Tesla reported stronger-than-expected quarterly results, supported by expanded investments in AI compute, battery materials and autonomous systems, including robotaxi development.
“The results highlight how leading companies are doubling down on next-generation technologies that are reshaping entire industries,” says Deavere CEO.
“Earnings growth tied to AI and tech is driving a powerful re-rating of global equities. Companies at the center of this transformation are attracting massive amounts of capital as they build the infrastructure for future economic expansion.”
Changes in global capital flows are becoming increasingly apparent. Due to semiconductor dominance, Taiwan’s stock market has overtaken the UK in total market capitalization, reaching approximately $4.1 trillion.
In contrast, the UK market continues to trade around levels seen more than a decade ago, reflecting its lower exposure to high-growth sectors.
Nigel Green comments: “Taiwan’s rise reflects a darker reality. Capital is moving decisively towards sectors and regions that are integral to AI and technological development.
“The semiconductor supply chain, advanced manufacturing and digital infrastructure are getting premium valuations because they are at the core of future growth.”
He adds: “Taiwan Semiconductor Manufacturing Company (TSMC) represents a significant share of that market and is the center of the global AI ecosystem. Every major investment in AI, from hyperscalers to chip designers, ultimately depends on this supply chain. As such, investors are positioning accordingly.”

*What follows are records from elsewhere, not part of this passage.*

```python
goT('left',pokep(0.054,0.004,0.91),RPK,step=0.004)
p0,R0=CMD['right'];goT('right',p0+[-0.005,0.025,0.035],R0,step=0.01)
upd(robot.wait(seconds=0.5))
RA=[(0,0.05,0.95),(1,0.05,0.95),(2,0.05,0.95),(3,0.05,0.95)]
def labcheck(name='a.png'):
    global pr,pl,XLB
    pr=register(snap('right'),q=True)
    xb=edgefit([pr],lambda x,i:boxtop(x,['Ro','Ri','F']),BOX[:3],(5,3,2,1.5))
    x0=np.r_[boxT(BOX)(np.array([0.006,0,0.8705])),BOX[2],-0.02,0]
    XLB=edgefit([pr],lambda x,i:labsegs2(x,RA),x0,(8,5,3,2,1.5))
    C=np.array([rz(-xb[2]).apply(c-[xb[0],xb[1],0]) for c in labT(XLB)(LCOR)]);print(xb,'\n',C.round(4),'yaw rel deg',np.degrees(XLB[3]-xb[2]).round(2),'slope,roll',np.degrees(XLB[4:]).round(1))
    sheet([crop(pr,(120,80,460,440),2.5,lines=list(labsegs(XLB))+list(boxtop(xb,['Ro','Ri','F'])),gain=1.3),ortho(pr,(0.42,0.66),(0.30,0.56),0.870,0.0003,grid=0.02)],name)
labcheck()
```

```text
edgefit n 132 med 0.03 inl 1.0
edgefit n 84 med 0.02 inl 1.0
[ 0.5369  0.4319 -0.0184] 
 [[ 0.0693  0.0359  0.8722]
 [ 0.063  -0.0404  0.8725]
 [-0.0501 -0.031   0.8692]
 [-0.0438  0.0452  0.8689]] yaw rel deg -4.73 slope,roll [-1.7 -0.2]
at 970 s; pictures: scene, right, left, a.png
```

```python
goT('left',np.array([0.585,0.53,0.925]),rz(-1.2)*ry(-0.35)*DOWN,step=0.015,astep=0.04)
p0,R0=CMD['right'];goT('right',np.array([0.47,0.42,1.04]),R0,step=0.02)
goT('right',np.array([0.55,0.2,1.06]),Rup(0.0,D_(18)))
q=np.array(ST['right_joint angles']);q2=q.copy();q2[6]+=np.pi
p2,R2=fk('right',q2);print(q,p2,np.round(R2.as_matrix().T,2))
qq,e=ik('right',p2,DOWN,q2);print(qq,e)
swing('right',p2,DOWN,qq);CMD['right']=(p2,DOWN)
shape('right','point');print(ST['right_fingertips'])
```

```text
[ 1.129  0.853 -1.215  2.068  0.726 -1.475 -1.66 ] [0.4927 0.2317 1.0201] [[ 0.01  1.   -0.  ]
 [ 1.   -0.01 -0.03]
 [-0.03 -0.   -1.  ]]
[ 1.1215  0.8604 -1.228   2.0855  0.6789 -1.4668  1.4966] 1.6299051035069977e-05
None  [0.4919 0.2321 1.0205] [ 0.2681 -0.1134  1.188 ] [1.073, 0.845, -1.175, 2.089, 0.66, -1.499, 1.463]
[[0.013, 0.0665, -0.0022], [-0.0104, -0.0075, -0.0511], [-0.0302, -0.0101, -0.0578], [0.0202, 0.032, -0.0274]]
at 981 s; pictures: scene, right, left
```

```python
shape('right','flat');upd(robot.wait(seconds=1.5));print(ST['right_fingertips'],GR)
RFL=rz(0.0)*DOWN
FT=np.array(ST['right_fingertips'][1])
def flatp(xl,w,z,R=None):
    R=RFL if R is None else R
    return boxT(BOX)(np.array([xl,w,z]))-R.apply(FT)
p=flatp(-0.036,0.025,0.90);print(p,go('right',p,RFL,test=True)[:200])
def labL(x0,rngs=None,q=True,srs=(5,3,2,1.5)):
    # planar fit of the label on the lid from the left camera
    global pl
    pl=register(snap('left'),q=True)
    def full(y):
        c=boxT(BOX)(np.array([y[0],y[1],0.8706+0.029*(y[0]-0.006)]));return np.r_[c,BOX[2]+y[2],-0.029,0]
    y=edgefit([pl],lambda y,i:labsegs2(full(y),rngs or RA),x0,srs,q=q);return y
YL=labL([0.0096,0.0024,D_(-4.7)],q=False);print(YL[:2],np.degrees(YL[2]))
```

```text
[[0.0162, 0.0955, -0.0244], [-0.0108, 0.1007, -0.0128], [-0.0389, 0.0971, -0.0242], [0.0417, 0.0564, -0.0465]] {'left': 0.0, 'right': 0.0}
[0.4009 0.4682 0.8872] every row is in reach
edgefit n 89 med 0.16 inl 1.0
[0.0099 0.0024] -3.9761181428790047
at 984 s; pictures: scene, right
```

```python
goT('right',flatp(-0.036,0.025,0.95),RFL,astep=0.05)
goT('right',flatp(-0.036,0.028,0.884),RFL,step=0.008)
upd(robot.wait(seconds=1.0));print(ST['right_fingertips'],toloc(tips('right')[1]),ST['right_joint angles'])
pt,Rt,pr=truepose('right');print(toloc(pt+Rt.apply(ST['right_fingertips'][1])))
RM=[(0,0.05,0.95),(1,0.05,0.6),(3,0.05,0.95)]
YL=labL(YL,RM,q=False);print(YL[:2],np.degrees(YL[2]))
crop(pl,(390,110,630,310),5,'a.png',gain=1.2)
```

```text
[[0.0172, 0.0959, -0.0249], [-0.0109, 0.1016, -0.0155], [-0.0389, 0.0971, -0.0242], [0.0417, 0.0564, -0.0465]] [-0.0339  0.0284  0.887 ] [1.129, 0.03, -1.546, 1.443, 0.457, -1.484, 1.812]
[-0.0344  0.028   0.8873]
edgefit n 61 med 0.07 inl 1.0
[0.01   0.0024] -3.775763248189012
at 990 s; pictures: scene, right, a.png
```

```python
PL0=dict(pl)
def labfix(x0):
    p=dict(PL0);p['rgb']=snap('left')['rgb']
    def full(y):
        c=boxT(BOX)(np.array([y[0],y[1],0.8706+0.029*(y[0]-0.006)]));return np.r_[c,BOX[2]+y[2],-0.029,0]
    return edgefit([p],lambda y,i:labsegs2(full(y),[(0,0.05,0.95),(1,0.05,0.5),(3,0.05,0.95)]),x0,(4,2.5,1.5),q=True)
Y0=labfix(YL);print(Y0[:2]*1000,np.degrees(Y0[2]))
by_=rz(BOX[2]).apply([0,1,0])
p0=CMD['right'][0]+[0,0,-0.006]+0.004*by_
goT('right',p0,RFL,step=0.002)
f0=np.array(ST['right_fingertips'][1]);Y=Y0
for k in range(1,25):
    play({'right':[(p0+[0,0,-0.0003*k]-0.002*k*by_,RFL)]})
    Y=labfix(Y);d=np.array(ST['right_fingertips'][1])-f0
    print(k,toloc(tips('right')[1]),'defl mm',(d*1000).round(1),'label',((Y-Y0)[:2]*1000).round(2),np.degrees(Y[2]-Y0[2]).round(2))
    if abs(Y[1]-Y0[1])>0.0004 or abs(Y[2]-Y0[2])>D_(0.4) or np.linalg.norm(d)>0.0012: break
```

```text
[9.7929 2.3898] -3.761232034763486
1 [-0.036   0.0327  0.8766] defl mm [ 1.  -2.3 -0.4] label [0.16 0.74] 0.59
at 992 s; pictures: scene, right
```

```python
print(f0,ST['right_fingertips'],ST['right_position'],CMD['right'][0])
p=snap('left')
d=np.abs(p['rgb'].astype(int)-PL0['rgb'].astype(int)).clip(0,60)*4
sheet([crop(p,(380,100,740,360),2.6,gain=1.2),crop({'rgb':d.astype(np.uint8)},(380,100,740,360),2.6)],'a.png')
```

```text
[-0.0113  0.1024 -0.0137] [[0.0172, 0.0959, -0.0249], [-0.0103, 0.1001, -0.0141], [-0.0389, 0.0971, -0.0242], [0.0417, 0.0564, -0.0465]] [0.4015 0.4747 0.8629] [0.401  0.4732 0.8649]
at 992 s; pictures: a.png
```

Foreign inflows into Taiwanese equities have surged in recent weeks, leading the market to one of its strongest months on record.
Across Asia and other development regions, the continued inflows contrast with more subdued interest in legacy-heavy indices.
Risks related to the Middle East remain material. Oil price volatility associated with risks of disruption in the Strait of Hormuz has the potential to fuel inflation and influence monetary policy decisions. Global supply chains also remain exposed to any continued restrictions in major shipping routes.
Nigel Green comments: “Geopolitical developments will continue to generate volatility, particularly in energy markets. Investors should take into account inflation and stagflation risks and potential policy responses. It would be complacent to ignore these elements.”
He concluded: “Global markets are on the rise as the underlying growth drivers are powerful and accelerating.
“AI and technology are rapidly reshaping the global economy, creating opportunities across many sectors and regions.
“Investors who recognize this and position early are likely to profit the most.
“Waiting for the uncertainty to go away often means missing the most important stage of opportunity. This is the signal the market is giving us in real time.”